The session memory tool is quietly the best part. Having Claude write its own conversation summaries into a reviewed table means I get a searchable, curated record of what I worked on and why. It's not the headline feature. It's the one I use most.

What I learned, a lot

I set out to build a narrow MCP server and ended up learning something about governance.

Every decision in this project that felt like friction in the moment turned out to be a boundary that was doing real work. The separate API layer. The approval column. The whitelist of statement types. The credential factory that refuses to hand out a raw password. None of those were strictly necessary to make Claude answer a SQL question. All of them were necessary to make the answer trustworthy.

There is a version of this where I rip all of that out and hand Claude a connection string. It would be faster. The demo would look identical. And the only difference between the two versions is the one that isn't visible in the demo, which is what happens when something goes wrong.

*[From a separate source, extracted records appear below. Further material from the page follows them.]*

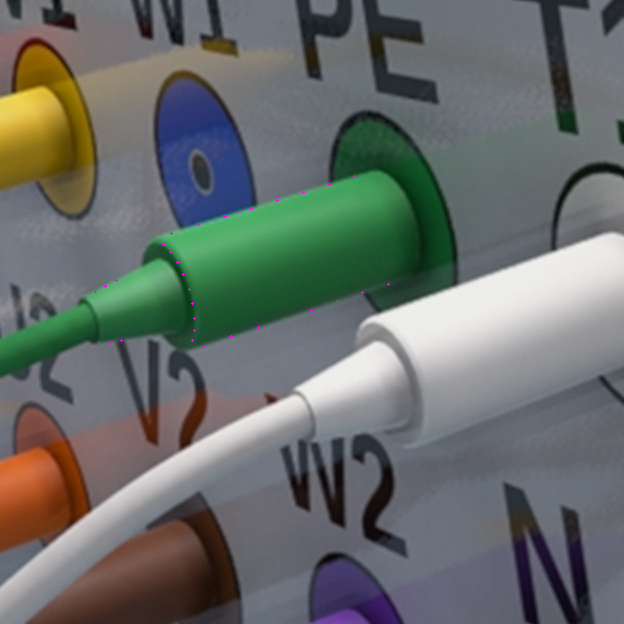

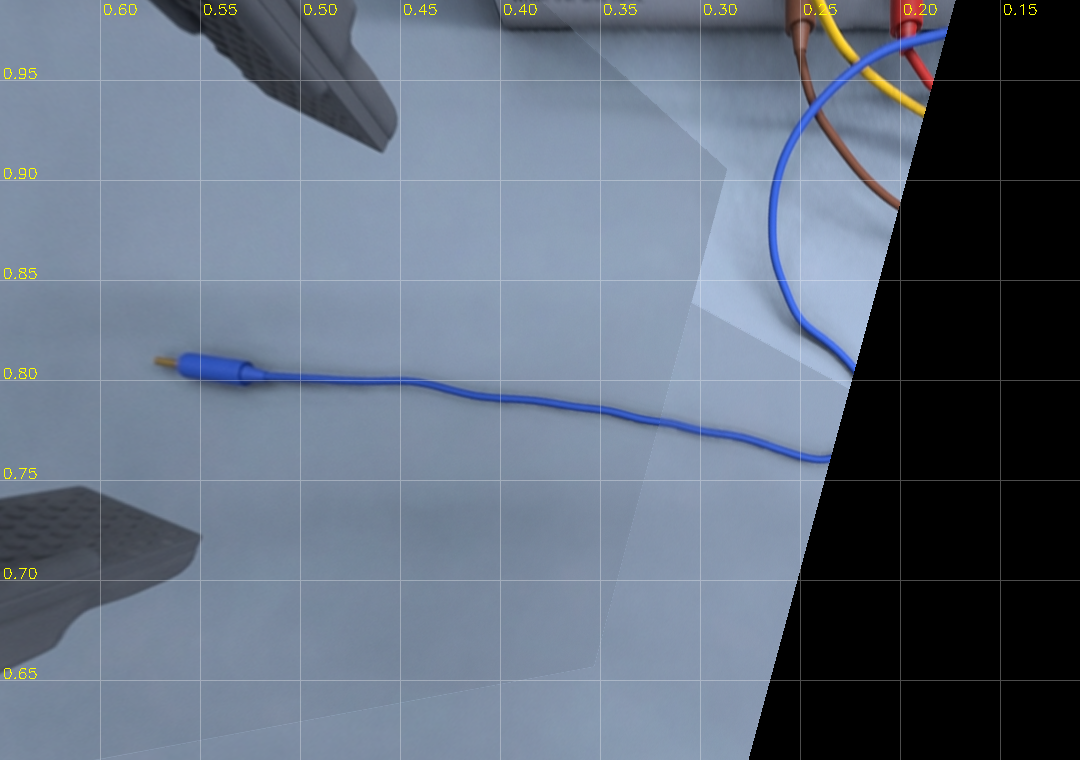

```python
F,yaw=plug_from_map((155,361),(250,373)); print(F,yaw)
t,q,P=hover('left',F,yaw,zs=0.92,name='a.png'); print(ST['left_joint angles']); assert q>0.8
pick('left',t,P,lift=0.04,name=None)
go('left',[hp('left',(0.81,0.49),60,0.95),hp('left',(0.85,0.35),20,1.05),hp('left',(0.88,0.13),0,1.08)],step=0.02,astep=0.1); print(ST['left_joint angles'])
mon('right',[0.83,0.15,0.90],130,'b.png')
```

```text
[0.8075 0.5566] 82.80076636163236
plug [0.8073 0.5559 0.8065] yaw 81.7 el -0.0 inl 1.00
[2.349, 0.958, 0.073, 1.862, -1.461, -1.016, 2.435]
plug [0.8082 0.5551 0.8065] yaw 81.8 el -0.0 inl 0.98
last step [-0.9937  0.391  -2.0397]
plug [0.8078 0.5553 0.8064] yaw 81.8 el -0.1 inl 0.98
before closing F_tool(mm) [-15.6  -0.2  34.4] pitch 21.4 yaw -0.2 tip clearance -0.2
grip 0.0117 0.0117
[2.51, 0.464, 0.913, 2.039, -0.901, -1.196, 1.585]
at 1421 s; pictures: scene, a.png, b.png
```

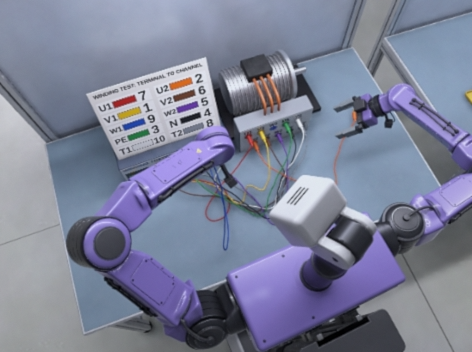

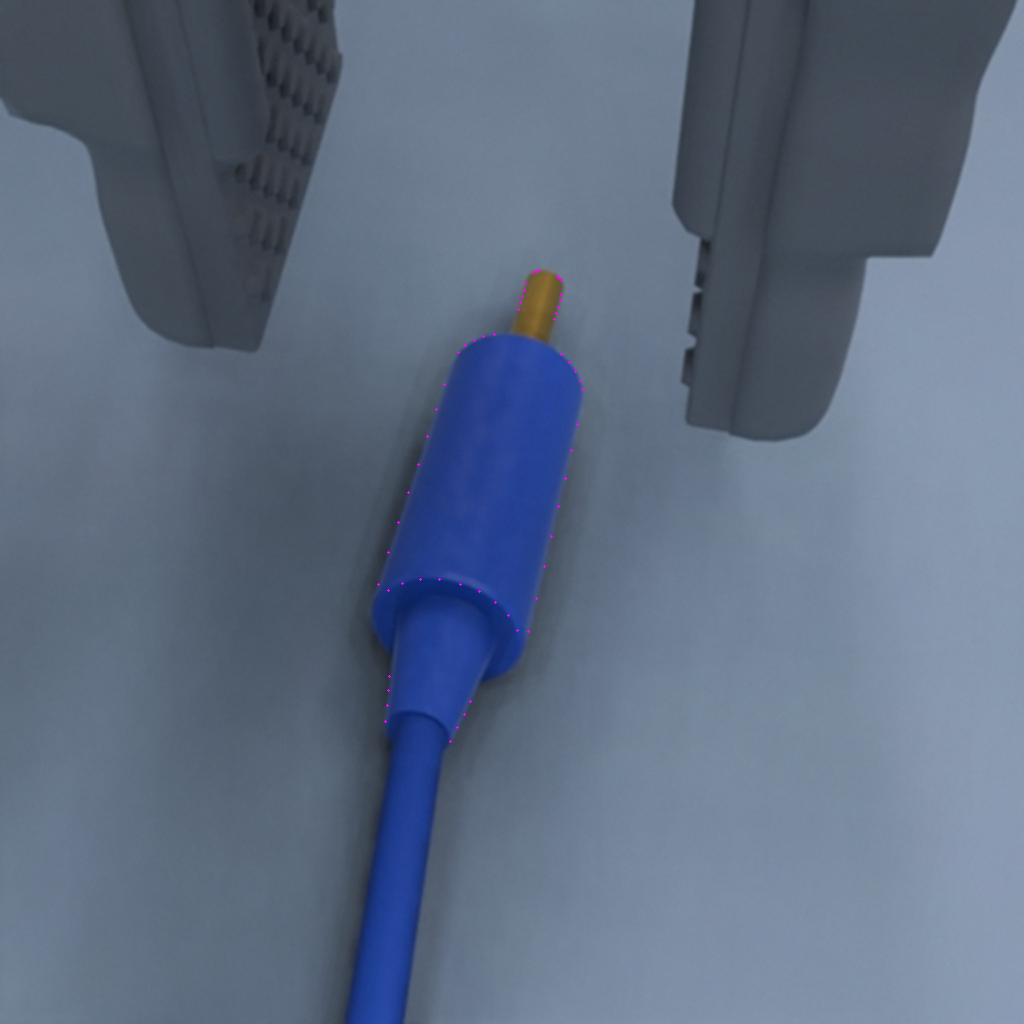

The MCP protocol itself is a fine piece of engineering. It's a clean way to let a model reach into a system that wasn't built for it. What the protocol cannot do, and what the ecosystem has been strangely reluctant to admit, is decide for you what the model should and should not reach. That part is not a technical question. It's an organizational one. It lives in schema design, in access policy, in who gets to flip the approved flag, and in whether anyone is watching the audit trail after the integration goes live.

I wrote this server for myself. But the architecture is the architecture. If you are standing up something like this in a setting where other people's data is involved, the stakes are not that your prototype might embarrass you. The stakes are that a shortcut taken now becomes a disclosure email later.

Take the long path. It's not actually that long.

The repo is on my GitHub if you want to read the code. The regex is in src/api/api.py. The factory is in src/security/credentials.py. Everything else is downstream of those two files.